Despite no gasoline costs

The running costs for an electric vehicle have dropped more than $10,000 a year in the past five years, according to the RACQ.

The Queensland motoring group has included six electric vehicles during its annual review of the monthly and annual running costs of 81 different vehicles.

The survey measures all monthly expenses associated with normal private car ownership including loan repayments, fuel, tyres, servicing, insurance and government charges.

The survey finds the running costs of the most affordable electric vehicle on Queensland roads - MG’s ZS - is now $10,000 less than operating costs of the most affordable electric car five years ago.
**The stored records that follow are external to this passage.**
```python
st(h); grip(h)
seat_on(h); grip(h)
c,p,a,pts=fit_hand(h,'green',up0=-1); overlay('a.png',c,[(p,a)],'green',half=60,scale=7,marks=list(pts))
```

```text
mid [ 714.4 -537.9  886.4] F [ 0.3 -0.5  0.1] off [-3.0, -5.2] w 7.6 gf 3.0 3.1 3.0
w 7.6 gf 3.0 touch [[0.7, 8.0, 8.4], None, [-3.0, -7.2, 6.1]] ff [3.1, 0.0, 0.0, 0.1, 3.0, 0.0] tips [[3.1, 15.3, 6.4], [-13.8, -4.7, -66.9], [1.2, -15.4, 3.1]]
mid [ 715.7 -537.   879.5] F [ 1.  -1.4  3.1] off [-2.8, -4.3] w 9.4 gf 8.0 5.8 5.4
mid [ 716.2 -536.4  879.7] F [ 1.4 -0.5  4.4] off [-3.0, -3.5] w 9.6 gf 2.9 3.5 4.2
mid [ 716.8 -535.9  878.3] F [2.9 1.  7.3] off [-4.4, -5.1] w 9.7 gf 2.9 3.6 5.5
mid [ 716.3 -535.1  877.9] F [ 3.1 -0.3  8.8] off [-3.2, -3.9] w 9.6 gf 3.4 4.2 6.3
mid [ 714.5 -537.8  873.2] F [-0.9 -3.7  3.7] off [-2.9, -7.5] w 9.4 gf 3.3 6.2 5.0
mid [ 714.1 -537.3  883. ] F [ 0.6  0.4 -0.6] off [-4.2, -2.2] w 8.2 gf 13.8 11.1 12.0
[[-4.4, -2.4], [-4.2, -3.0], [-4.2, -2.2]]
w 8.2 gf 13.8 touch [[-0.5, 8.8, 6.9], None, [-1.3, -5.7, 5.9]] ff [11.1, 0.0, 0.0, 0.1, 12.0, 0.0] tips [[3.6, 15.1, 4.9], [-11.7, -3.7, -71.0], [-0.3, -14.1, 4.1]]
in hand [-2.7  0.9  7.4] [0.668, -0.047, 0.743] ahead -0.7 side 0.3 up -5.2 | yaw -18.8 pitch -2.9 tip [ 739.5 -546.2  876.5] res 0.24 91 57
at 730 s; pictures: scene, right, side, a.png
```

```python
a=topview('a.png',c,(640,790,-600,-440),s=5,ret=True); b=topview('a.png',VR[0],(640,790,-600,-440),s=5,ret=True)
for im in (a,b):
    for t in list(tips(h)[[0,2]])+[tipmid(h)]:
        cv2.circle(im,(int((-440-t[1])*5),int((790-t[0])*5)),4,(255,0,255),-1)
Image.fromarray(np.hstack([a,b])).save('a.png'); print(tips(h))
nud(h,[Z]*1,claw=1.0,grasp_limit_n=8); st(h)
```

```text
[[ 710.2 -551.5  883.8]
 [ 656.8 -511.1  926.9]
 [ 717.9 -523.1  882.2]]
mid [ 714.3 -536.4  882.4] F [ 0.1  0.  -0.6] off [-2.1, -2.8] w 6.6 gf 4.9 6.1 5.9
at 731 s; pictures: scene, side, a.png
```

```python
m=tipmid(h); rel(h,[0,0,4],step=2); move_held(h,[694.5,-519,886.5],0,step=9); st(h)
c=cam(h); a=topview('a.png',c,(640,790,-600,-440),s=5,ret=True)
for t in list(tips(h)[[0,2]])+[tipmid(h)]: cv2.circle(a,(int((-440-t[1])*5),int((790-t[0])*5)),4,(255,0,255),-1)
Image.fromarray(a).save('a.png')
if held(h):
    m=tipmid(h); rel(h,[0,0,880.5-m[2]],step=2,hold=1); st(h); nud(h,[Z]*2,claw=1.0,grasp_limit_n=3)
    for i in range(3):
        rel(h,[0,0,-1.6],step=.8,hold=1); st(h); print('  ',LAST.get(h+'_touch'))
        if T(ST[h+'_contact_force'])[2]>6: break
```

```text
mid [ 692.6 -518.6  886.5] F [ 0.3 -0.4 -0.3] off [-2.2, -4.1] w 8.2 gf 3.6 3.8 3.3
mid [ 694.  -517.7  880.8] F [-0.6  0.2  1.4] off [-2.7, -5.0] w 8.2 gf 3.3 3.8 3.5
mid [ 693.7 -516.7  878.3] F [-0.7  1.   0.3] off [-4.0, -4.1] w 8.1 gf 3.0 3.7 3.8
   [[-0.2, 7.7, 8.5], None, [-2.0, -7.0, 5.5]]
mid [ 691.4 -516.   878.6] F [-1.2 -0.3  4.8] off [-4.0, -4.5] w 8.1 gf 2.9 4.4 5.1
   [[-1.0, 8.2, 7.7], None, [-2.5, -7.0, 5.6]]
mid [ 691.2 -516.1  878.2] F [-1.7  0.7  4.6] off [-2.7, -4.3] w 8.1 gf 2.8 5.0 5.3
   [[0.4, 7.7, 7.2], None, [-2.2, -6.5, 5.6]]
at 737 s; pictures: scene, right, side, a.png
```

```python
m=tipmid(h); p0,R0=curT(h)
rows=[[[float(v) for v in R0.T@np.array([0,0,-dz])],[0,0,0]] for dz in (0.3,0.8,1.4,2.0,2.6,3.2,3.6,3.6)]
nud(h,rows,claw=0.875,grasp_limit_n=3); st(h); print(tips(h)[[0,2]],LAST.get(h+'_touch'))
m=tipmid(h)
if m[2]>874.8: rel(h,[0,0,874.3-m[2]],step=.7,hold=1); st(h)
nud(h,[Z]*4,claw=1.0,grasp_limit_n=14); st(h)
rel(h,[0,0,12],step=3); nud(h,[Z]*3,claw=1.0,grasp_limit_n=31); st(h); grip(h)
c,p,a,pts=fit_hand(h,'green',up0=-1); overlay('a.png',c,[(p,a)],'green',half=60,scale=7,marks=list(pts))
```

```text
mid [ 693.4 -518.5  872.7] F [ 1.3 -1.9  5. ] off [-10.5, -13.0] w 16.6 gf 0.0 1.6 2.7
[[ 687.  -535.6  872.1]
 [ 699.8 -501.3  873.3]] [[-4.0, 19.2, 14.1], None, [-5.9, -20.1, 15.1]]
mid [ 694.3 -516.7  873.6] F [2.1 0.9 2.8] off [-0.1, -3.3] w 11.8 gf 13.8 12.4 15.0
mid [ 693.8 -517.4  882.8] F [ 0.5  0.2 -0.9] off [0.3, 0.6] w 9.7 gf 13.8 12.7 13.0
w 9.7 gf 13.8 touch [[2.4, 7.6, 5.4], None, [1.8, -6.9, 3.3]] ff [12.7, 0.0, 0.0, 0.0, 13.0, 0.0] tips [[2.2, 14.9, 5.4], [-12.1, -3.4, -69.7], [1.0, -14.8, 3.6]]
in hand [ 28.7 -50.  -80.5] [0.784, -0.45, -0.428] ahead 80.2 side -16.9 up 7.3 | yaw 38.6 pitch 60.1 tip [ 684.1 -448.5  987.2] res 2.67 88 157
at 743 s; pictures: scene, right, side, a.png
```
Six electric vehicles were examined in the RACQ’s running costs survey, with the cheapest electric car costing $44,000 on-road, and the most expensive model $65,000.

RACQ spokeswoman Lauren Ritchie said electric vehicles were significantly more affordable but were more expensive than an average petrol car.

“The MG ZS is the cheapest EV on the market in Queensland and will set a buyer back $1086 per month to own and run,” Ms Ritchie said.

The RACQ’s on-road costs include loan repayments.

“Other EV models available include the Hyundai Ioniq Elite EV which costs $1207 per month, the Mitsubishi Outlander PHEV at $1263 per month and the Nissan Leaf $1306 per month,” she said.

The average monthly running costs of all small cars in 2021 is $713, small SUVs $889; all medium-sized cars $1149; people movers $1336; electric car $1247; medium SUVs $1175; large SUVs $1388 and all-terrain vehicles $1599.

An equivalent petrol-run car is still on average $195 a month cheaper than an electric car, Ms Ritchie said.

“But with more models coming onto market and more EV charging infrastructure being rolled out in Queensland, now might be the right time to consider switching,” Ms Ritchie said.

She said the range of hybrid and full electric vehicles had surprised the RACQ’s on-road cost assessment teams.

She encouraged drivers considering an electric vehicle to explore the widening range of vehicles being offered.

“Drivers who are keen to transition to lower emissions transport but are concerned about range can also consider a plug-in hybrid or hybrid option,” she said.

“For example a $30,000 Toyota Corolla Ascent Sport Hybrid costs $821per month.”

The most affordable petrol-powered car in the survey is the MG3 Core, which costs $607 to run each month.

The most expensive car to run is the Nissan Y62 Patrol Ti at $2220 a month.

“The costs associated with owning and running a car really do add up for whichever vehicle you choose,” Mr Ritchie said.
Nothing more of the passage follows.